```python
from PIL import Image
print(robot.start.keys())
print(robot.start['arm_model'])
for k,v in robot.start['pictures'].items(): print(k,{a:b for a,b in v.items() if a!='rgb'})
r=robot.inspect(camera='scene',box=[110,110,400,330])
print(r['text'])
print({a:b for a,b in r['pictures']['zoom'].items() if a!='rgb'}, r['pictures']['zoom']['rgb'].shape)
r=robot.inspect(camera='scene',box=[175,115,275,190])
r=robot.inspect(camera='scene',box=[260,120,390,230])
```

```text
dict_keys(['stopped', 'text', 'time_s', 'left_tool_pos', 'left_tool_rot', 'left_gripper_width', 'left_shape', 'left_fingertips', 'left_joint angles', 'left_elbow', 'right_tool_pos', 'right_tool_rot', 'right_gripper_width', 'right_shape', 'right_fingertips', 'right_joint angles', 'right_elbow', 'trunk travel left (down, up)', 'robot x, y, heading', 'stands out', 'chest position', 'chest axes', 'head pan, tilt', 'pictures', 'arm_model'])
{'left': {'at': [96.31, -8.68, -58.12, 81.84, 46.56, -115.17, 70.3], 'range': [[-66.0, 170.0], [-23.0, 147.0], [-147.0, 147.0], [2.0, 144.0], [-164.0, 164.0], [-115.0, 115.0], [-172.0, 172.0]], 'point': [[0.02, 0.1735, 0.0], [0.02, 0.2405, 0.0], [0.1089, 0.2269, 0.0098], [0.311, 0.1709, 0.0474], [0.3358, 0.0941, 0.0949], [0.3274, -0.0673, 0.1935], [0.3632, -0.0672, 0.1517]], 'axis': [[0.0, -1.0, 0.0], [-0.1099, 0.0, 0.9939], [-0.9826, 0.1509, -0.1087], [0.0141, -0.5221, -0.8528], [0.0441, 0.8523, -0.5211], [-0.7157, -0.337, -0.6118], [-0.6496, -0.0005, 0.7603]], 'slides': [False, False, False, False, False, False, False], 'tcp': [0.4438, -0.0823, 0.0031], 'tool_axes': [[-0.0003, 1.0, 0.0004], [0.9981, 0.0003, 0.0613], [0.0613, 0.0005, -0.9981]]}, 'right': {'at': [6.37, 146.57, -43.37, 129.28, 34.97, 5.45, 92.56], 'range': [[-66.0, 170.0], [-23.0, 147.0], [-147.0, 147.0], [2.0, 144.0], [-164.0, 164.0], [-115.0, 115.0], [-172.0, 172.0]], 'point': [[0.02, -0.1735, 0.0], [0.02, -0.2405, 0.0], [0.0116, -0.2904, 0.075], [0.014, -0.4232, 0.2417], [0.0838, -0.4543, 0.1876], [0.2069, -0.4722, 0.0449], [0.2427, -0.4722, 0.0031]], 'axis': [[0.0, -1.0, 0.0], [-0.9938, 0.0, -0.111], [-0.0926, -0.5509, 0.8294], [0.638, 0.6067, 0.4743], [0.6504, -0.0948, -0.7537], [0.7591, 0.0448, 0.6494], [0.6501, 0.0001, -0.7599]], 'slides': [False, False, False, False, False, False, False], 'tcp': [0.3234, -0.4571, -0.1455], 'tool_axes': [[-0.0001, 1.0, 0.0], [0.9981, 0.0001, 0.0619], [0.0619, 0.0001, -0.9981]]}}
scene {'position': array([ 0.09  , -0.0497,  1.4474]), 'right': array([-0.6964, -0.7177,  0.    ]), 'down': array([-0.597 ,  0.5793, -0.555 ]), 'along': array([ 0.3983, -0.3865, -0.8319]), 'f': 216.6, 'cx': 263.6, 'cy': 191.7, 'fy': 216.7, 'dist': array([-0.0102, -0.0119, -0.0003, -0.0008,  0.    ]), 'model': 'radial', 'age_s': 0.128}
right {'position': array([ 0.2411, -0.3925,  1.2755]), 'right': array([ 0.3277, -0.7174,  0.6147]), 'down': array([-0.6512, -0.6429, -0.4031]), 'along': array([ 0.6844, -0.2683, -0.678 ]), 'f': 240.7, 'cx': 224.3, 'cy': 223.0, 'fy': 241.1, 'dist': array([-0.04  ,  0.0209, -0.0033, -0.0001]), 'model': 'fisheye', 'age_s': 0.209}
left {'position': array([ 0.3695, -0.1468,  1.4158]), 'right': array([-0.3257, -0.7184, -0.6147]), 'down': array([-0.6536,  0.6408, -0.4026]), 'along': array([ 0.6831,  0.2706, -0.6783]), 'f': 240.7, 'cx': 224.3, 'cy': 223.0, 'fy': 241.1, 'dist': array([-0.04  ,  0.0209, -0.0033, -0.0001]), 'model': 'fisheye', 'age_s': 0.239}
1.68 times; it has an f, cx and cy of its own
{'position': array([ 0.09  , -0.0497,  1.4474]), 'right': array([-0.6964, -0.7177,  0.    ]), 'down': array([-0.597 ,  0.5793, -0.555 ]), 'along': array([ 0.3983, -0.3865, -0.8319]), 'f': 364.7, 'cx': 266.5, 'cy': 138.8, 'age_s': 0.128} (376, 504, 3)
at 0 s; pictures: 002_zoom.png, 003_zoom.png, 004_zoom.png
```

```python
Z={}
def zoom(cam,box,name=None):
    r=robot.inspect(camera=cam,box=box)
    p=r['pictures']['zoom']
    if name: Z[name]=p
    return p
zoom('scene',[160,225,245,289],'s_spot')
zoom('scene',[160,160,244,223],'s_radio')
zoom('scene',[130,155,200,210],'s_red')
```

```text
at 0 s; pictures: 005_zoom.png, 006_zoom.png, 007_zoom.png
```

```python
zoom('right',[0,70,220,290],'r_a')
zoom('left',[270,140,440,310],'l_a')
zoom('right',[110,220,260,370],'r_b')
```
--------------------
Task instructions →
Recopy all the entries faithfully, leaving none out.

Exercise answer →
```python
from PIL import Image
print(robot.start.keys())
print(robot.start['arm_model'])
for k,v in robot.start['pictures'].items(): print(k,{a:b for a,b in v.items() if a!='rgb'})
r=robot.inspect(camera='scene',box=[110,110,400,330])
print(r['text'])
print({a:b for a,b in r['pictures']['zoom'].items() if a!='rgb'}, r['pictures']['zoom']['rgb'].shape)
r=robot.inspect(camera='scene',box=[175,115,275,190])
r=robot.inspect(camera='scene',box=[260,120,390,230])
```

```text
dict_keys(['stopped', 'text', 'time_s', 'left_tool_pos', 'left_tool_rot', 'left_gripper_width', 'left_shape', 'left_fingertips', 'left_joint angles', 'left_elbow', 'right_tool_pos', 'right_tool_rot', 'right_gripper_width', 'right_shape', 'right_fingertips', 'right_joint angles', 'right_elbow', 'trunk travel left (down, up)', 'robot x, y, heading', 'stands out', 'chest position', 'chest axes', 'head pan, tilt', 'pictures', 'arm_model'])
{'left': {'at': [96.31, -8.68, -58.12, 81.84, 46.56, -115.17, 70.3], 'range': [[-66.0, 170.0], [-23.0, 147.0], [-147.0, 147.0], [2.0, 144.0], [-164.0, 164.0], [-115.0, 115.0], [-172.0, 172.0]], 'point': [[0.02, 0.1735, 0.0], [0.02, 0.2405, 0.0], [0.1089, 0.2269, 0.0098], [0.311, 0.1709, 0.0474], [0.3358, 0.0941, 0.0949], [0.3274, -0.0673, 0.1935], [0.3632, -0.0672, 0.1517]], 'axis': [[0.0, -1.0, 0.0], [-0.1099, 0.0, 0.9939], [-0.9826, 0.1509, -0.1087], [0.0141, -0.5221, -0.8528], [0.0441, 0.8523, -0.5211], [-0.7157, -0.337, -0.6118], [-0.6496, -0.0005, 0.7603]], 'slides': [False, False, False, False, False, False, False], 'tcp': [0.4438, -0.0823, 0.0031], 'tool_axes': [[-0.0003, 1.0, 0.0004], [0.9981, 0.0003, 0.0613], [0.0613, 0.0005, -0.9981]]}, 'right': {'at': [6.37, 146.57, -43.37, 129.28, 34.97, 5.45, 92.56], 'range': [[-66.0, 170.0], [-23.0, 147.0], [-147.0, 147.0], [2.0, 144.0], [-164.0, 164.0], [-115.0, 115.0], [-172.0, 172.0]], 'point': [[0.02, -0.1735, 0.0], [0.02, -0.2405, 0.0], [0.0116, -0.2904, 0.075], [0.014, -0.4232, 0.2417], [0.0838, -0.4543, 0.1876], [0.2069, -0.4722, 0.0449], [0.2427, -0.4722, 0.0031]], 'axis': [[0.0, -1.0, 0.0], [-0.9938, 0.0, -0.111], [-0.0926, -0.5509, 0.8294], [0.638, 0.6067, 0.4743], [0.6504, -0.0948, -0.7537], [0.7591, 0.0448, 0.6494], [0.6501, 0.0001, -0.7599]], 'slides': [False, False, False, False, False, False, False], 'tcp': [0.3234, -0.4571, -0.1455], 'tool_axes': [[-0.0001, 1.0, 0.0], [0.9981, 0.0001, 0.0619], [0.0619, 0.0001, -0.9981]]}}
scene {'position': array([ 0.09  , -0.0497,  1.4474]), 'right': array([-0.6964, -0.7177,  0.    ]), 'down': array([-0.597 ,  0.5793, -0.555 ]), 'along': array([ 0.3983, -0.3865, -0.8319]), 'f': 216.6, 'cx': 263.6, 'cy': 191.7, 'fy': 216.7, 'dist': array([-0.0102, -0.0119, -0.0003, -0.0008,  0.    ]), 'model': 'radial', 'age_s': 0.128}
right {'position': array([ 0.2411, -0.3925,  1.2755]), 'right': array([ 0.3277, -0.7174,  0.6147]), 'down': array([-0.6512, -0.6429, -0.4031]), 'along': array([ 0.6844, -0.2683, -0.678 ]), 'f': 240.7, 'cx': 224.3, 'cy': 223.0, 'fy': 241.1, 'dist': array([-0.04  ,  0.0209, -0.0033, -0.0001]), 'model': 'fisheye', 'age_s': 0.209}
left {'position': array([ 0.3695, -0.1468,  1.4158]), 'right': array([-0.3257, -0.7184, -0.6147]), 'down': array([-0.6536,  0.6408, -0.4026]), 'along': array([ 0.6831,  0.2706, -0.6783]), 'f': 240.7, 'cx': 224.3, 'cy': 223.0, 'fy': 241.1, 'dist': array([-0.04  ,  0.0209, -0.0033, -0.0001]), 'model': 'fisheye', 'age_s': 0.239}
1.68 times; it has an f, cx and cy of its own
{'position': array([ 0.09  , -0.0497,  1.4474]), 'right': array([-0.6964, -0.7177,  0.    ]), 'down': array([-0.597 ,  0.5793, -0.555 ]), 'along': array([ 0.3983, -0.3865, -0.8319]), 'f': 364.7, 'cx': 266.5, 'cy': 138.8, 'age_s': 0.128} (376, 504, 3)
at 0 s; pictures: 002_zoom.png, 003_zoom.png, 004_zoom.png
```

```python
Z={}
def zoom(cam,box,name=None):
    r=robot.inspect(camera=cam,box=box)
    p=r['pictures']['zoom']
    if name: Z[name]=p
    return p
zoom('scene',[160,225,245,289],'s_spot')
zoom('scene',[160,160,244,223],'s_radio')
zoom('scene',[130,155,200,210],'s_red')
```

```text
at 0 s; pictures: 005_zoom.png, 006_zoom.png, 007_zoom.png
```

```python
zoom('right',[0,70,220,290],'r_a')
zoom('left',[270,140,440,310],'l_a')
zoom('right',[110,220,260,370],'r_b')
```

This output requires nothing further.